Penjelasan dan Pujian
Dalam penampilannya, Al-Zastrouw selaku pimpinan Ki Ageng Ganjur juga menjelaskan makna dari komposisi lagu, termasuk lagu daerah dan berbahasa Indonesia. Konser ini turut dihadiri Duta Besar RI untuk Republik Uzbekistan, Ruhaini Dzuhayatin, Wakil Rektor I Silk Road University, Nasimov Dilmurod Abdulloevic, Wakil Gubernur Samakand, Rustam Kabilov, serta para dosen dan mahasiswa.
Setelah menyaksikan penampilan Ki Ageng Ganjur, Wakil Rektor Nasimov memberikan komentar positif, mengungkapkan rasa kagumnya akan musik yang unik dan kreatif dari grup tersebut. Begitu pula dengan Wakil Gubernur Rustam Kabilov yang menyebut musik Ki Ageng Ganjur sebagai musik kelas dunia.

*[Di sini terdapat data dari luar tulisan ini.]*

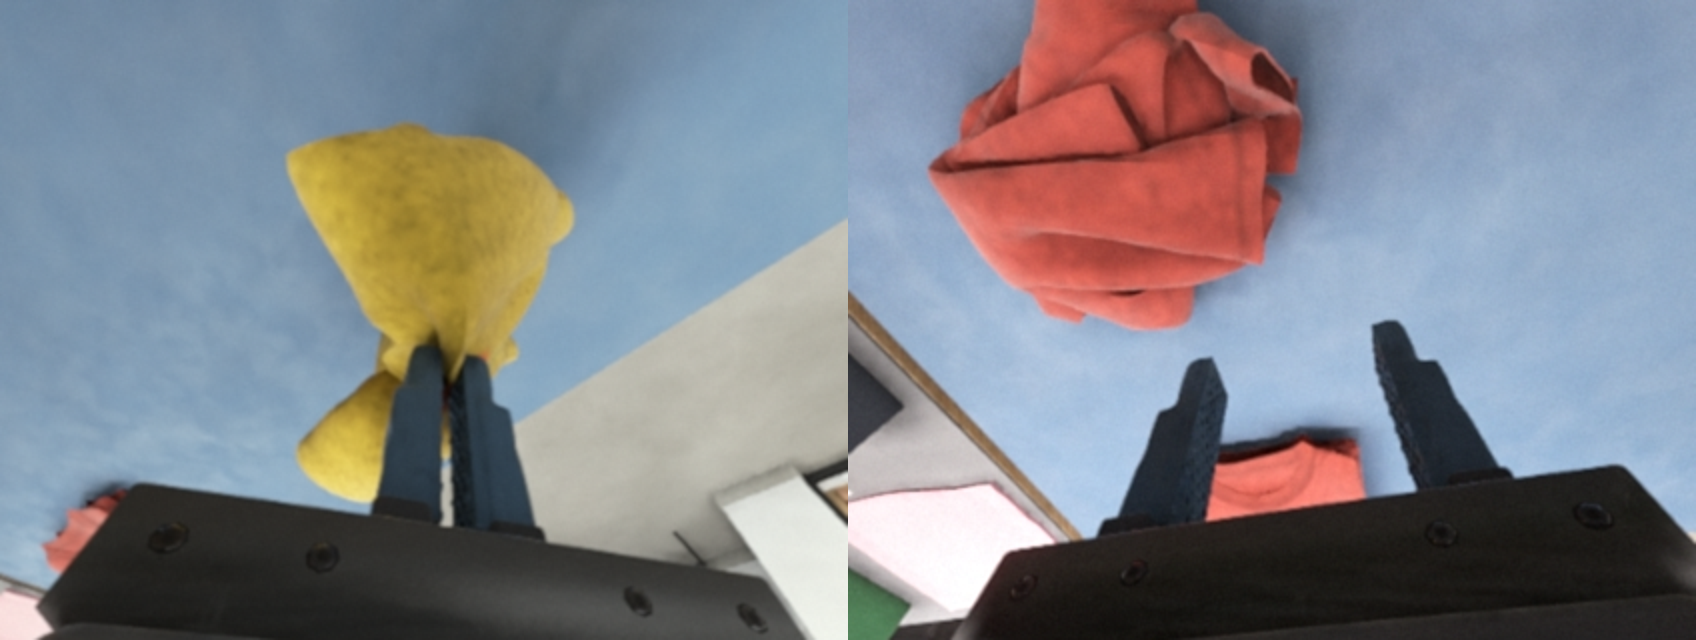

Momen Spesial dan Penghargaan
Antusiasme penonton begitu besar hingga mereka meminta Ki Ageng Ganjur untuk memberikan lagu tambahan. Ki Ageng Ganjur pun menambahkan encore ‘We Will Not Go Down’ sebagai penutup yang meriah. Setelah konser, Dubes RI menyatakan kepuasannya karena acara tersebut berhasil memperkenalkan budaya Indonesia dengan baik kepada masyarakat Uzbekistan.
Usai konser, personel Ki Ageng Ganjur juga melakukan ziarah budaya ke sejumlah tempat bersejarah di Uzbekistan, seperti makam Amir Tmur, kompleks makam sahabat Nabi Qassam Abbas, dan Istana Registan.